Der Vertragsarzt soll dem Wirtschaftlichkeitsgebot durch kostenbewußte Verordnung insbesondere in folgender Weise entsprechen:
- Stehen zum Erreichen eines Therapieziels mehrere gleichwertige Behandlungsstrategien zur Verfügung, soll der Vertragsarzt die nach Tagestherapiekosten und Gesamtbehandlungsdauer wirtschaftlichste Alternative wählen.
- Stehen für einen Wirkstoff mehrere, für das Therapieziel gleichwertige Darreichungsformen zur Verfügung, soll der Vertragsarzt die preisgünstigste Darreichungsform wählen.
- Der Vertragsarzt soll bei der Verordnung von Arzneimitteln, die mit gleichem Wirkstoff, Wirkstärke und Darreichungsform von verschiedenen Firmen angeboten werden, ein möglichst preisgünstiges Präparat auswählen.
Der Vertragsarzt soll bei der Verordnung von Arzneimitteln auch wirkstoff- und namensgleiche Importarzneimittel berücksichtigen.

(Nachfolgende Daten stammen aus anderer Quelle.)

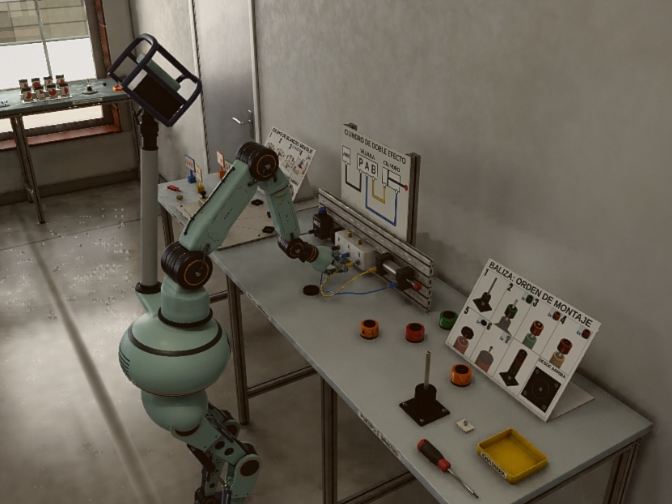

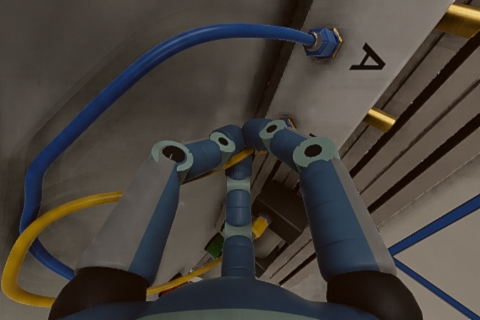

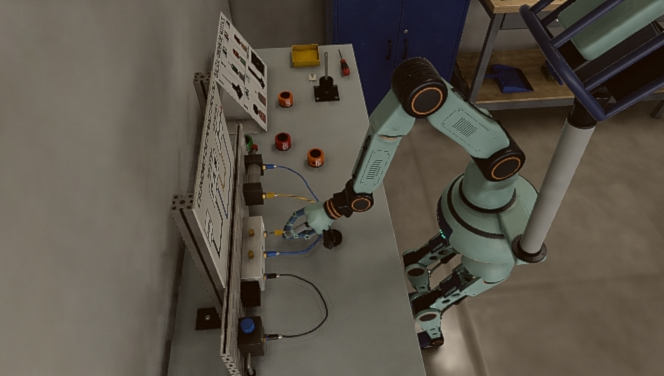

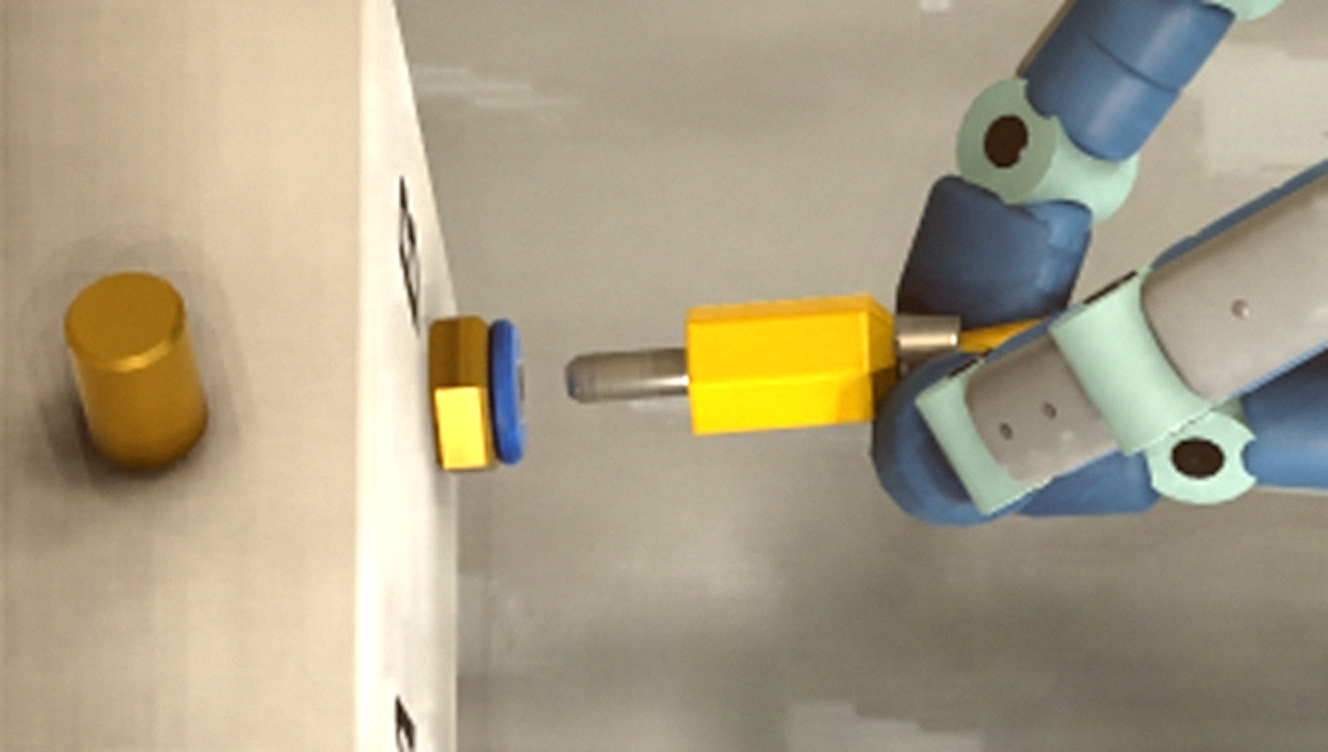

Der Vertragsarzt soll zum Preisvergleich sowie zur Auswahl therapiegerechter Verordnungsmengen die Zusammenstellung nach Nummer 11.6 zugrunde legen (Preisvergleichsliste, Anlage 6). Die zu verordnende Menge (Packungsgröße) hängt in erster Linie von der Art und Dauer der Erkrankung ab:
- Bei akuten Erkrankungen soll der Vertragsarzt eine kleine, für das angestrebte Therapieziel ausreichende Menge verordnen.
- Bei der Neueinstellung auf eine medikamentöse Dauertherapie soll der Vertragsarzt, um Verträglichkeit und Wirkung zu prüfen, dem Patienten eine angemessen kleine Arzneimittelmenge verordnen oder zur Verfügung stellen.

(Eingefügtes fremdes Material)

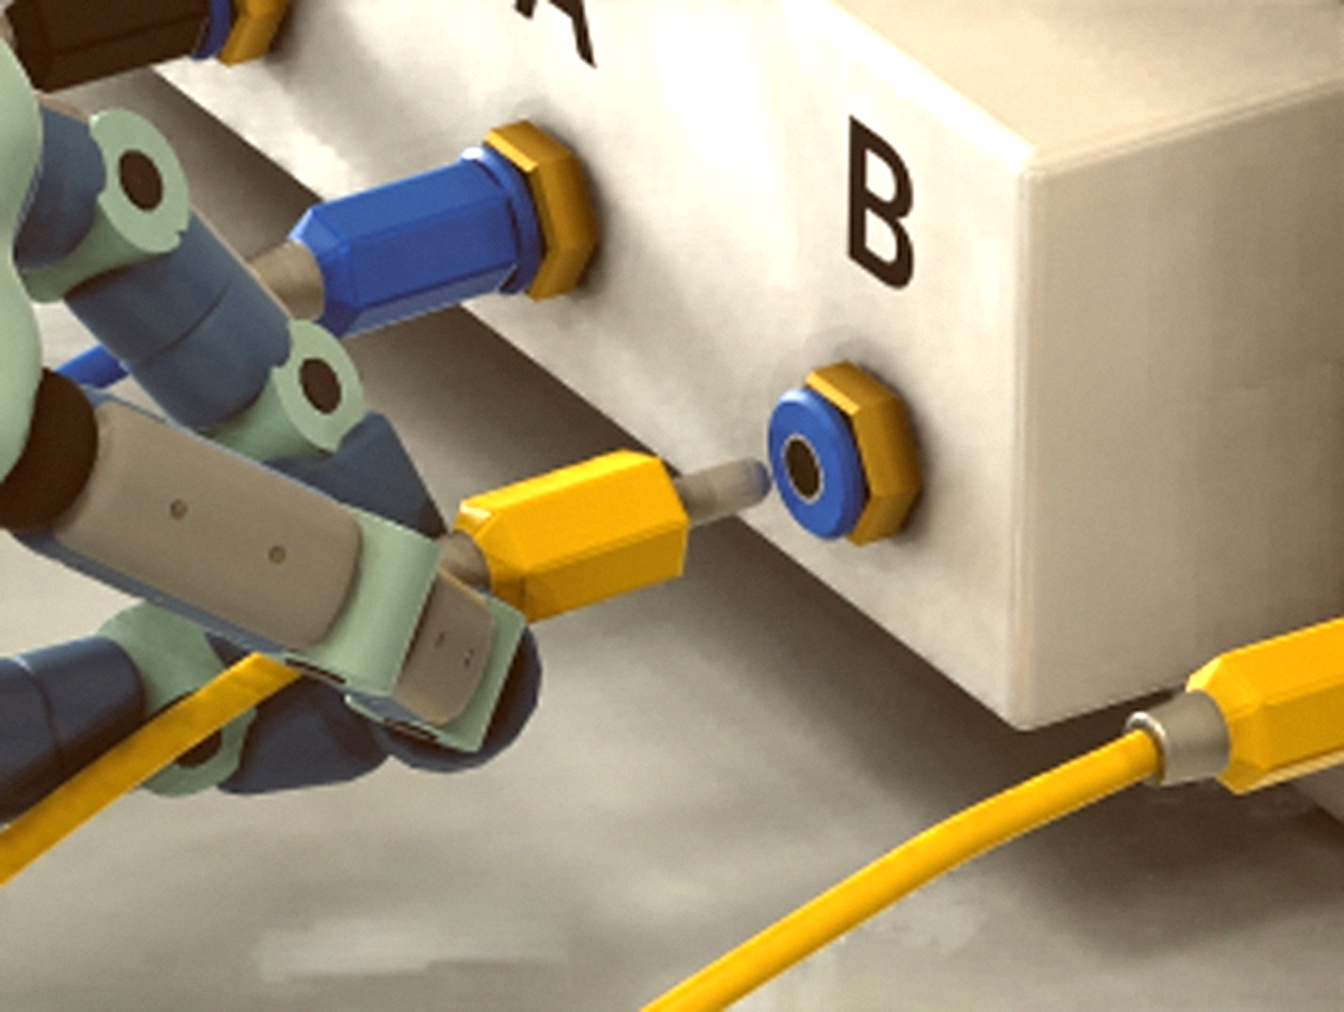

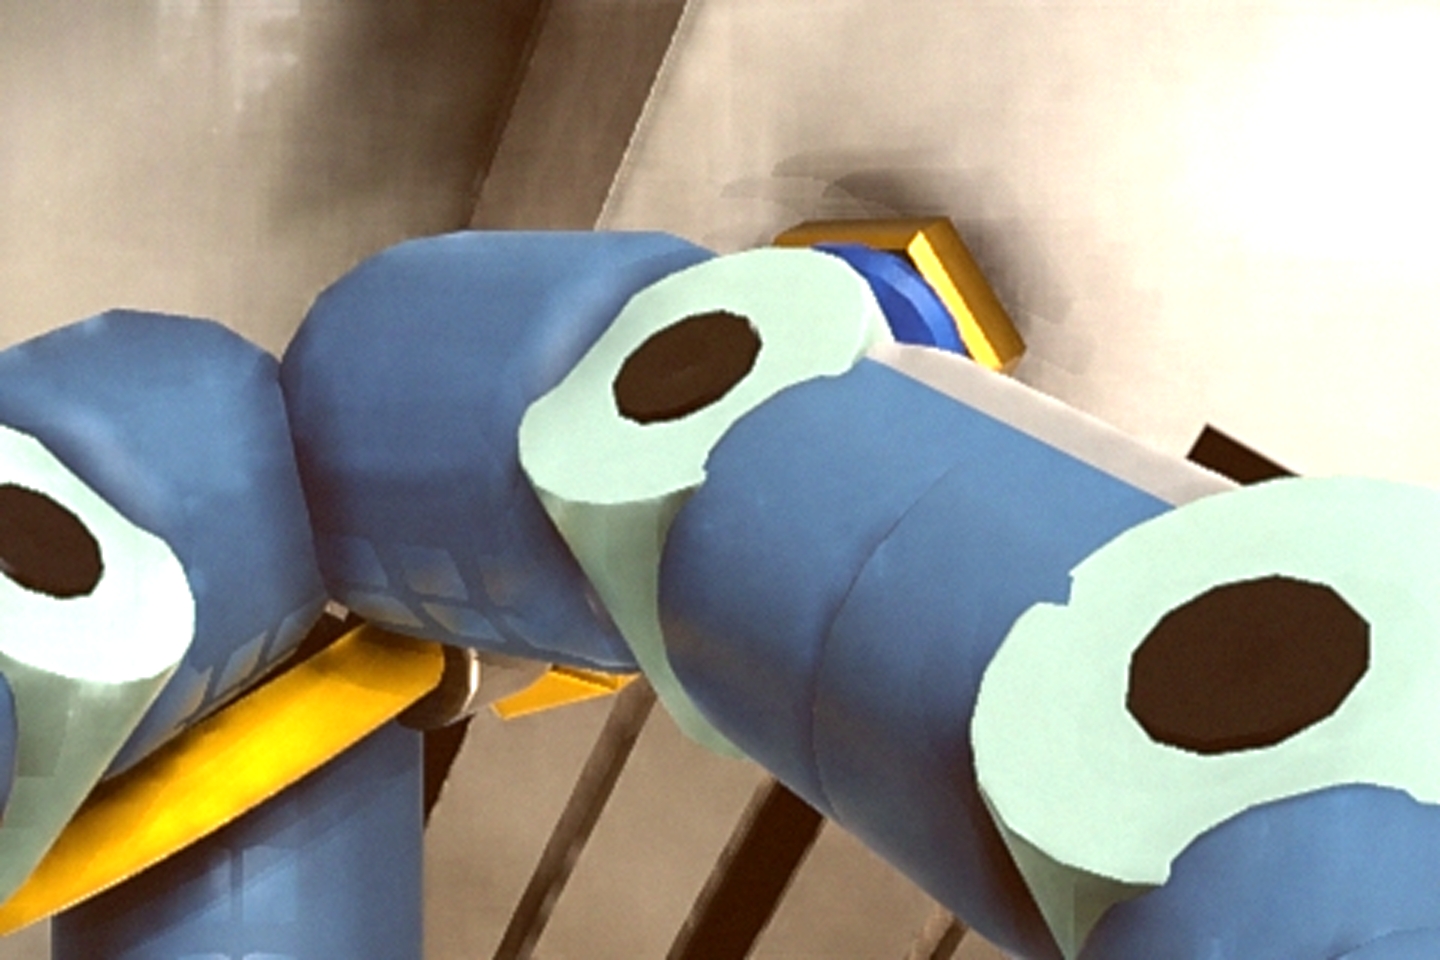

- Bei chronischen Krankheiten kann die Verordnung von großen Mengen wirtschaftlicher sein als die wiederholte Verordnung kleiner Mengen.
- Vor jeder Wiederholung einer Verordnung von Arzneimitteln soll der Vertragsarzt prüfen, ob diese erforderlich ist und ob die verordnete Menge mit der vorgesehenen Anwendungsdauer übereinstimmt. Dabei ist insbesondere auf Arzneimittelmißbrauch, -gewöhnung oder -abhängigkeit zu achten.